"She knew that what Marianne and her mother conjectured one moment, they believed the next—that with them, to wish was to hope, and to hope was to expect."I've known people like that, men as well as women.
"She" in this case is Elinor Dashwood. There is no character in literature I identify with quite as much as I do with Elinor. Not that I lived up to her standards. It is more of an aspirational thing than a matter of commonality; I think I'm a lot like her but not so much as I should be.
The issue here is exactly what the title of the novel would have us suspect: sense and sensibility. Elinor is a perfect balance of both. That, I believe, is the key to understanding this novel. The key moment of Pride and Prejudice is the one where Elizabeth says, "Till this moment, I never knew myself." I had a moment like that myself this year. But that sort of moment could never happen with Elinor. Elinor already knows herself.
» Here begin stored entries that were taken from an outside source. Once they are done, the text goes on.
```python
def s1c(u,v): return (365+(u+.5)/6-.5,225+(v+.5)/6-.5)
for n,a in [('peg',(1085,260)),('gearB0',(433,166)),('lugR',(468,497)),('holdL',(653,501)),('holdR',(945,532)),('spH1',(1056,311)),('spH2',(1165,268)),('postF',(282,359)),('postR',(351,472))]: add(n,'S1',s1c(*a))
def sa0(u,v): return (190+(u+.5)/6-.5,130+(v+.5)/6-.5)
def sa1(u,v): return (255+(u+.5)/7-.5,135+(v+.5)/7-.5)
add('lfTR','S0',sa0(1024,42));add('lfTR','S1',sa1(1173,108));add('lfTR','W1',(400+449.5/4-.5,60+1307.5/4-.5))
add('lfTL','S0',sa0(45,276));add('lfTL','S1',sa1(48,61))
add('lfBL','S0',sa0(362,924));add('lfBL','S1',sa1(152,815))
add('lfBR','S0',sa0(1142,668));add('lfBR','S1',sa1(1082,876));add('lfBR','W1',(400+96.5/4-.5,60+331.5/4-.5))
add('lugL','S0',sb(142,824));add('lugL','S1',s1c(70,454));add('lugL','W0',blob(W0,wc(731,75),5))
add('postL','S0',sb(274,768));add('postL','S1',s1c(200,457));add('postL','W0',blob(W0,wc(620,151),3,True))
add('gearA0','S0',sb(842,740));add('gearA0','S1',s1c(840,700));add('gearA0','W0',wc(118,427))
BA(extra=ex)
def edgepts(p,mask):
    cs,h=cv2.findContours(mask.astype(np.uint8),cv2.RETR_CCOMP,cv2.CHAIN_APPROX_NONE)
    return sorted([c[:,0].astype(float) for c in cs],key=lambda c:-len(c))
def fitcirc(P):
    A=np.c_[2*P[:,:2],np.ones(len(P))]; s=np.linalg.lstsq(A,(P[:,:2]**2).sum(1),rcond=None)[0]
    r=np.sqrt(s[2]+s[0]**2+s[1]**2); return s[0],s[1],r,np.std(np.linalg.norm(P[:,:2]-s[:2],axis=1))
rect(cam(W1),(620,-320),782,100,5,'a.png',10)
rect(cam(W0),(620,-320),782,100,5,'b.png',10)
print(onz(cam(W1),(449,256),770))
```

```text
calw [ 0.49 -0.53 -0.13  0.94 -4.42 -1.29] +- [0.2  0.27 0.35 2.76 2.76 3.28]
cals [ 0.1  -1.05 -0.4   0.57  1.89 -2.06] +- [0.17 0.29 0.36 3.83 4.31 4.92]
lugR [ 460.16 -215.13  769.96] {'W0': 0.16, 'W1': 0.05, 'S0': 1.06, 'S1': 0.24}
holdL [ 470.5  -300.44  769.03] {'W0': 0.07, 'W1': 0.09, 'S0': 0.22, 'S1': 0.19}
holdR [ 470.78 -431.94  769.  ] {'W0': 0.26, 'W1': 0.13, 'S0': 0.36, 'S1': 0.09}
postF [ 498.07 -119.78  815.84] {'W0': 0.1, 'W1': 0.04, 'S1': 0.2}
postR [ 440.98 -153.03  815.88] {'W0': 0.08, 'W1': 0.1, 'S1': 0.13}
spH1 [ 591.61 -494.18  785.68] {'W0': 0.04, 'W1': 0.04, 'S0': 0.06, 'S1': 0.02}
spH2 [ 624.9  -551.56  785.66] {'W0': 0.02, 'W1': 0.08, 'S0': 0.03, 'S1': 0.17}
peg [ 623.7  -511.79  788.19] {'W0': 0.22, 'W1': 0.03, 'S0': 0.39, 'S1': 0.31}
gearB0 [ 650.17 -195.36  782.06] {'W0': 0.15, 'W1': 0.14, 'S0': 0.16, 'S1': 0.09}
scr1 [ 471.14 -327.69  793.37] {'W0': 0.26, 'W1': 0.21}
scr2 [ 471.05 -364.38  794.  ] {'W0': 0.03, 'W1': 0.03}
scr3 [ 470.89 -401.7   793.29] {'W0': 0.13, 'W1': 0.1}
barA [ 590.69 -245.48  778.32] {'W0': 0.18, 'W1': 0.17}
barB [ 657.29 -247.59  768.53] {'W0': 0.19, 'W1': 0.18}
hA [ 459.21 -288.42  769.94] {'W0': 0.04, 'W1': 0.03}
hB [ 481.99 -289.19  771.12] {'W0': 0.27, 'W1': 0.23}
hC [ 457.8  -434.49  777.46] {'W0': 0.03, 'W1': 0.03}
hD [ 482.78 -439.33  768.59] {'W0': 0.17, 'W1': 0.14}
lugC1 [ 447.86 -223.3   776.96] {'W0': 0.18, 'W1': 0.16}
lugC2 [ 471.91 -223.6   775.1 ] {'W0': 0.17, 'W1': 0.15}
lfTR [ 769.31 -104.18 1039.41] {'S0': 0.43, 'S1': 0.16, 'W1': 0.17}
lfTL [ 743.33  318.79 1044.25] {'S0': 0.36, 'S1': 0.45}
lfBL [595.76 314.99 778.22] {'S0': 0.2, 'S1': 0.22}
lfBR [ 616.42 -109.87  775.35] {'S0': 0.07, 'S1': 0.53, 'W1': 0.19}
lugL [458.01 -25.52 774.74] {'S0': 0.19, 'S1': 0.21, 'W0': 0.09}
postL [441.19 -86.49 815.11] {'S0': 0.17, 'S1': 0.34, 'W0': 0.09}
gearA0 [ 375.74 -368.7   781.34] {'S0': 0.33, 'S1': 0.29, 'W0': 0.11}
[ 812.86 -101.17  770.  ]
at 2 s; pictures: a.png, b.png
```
If we have a look at the full quote from Pride and Prejudice, we can see it all clearly.
"How despicably have I acted!'' she cried.—"I, who have prided myself on my discernment! — I, who have valued myself on my abilities! who have often disdained the generous candour of my sister, and gratified my vanity, in useless or blameable distrust.—How humiliating is this discovery!—Yet, how just a humiliation!—Had I been in love, I could not have been more wretchedly blind. But vanity, not love, has been my folly.— Pleased with the preference of one, and offended by the neglect of the other, on the very beginning of our acquaintance, I have courted prepossession and ignorance, and driven reason away, where either were concerned. Till this moment, I never knew myself.''Elinor would never court prepossession and ignorance and drive reason away. Her sister Marianne, on the other hand, could easily do so. And does.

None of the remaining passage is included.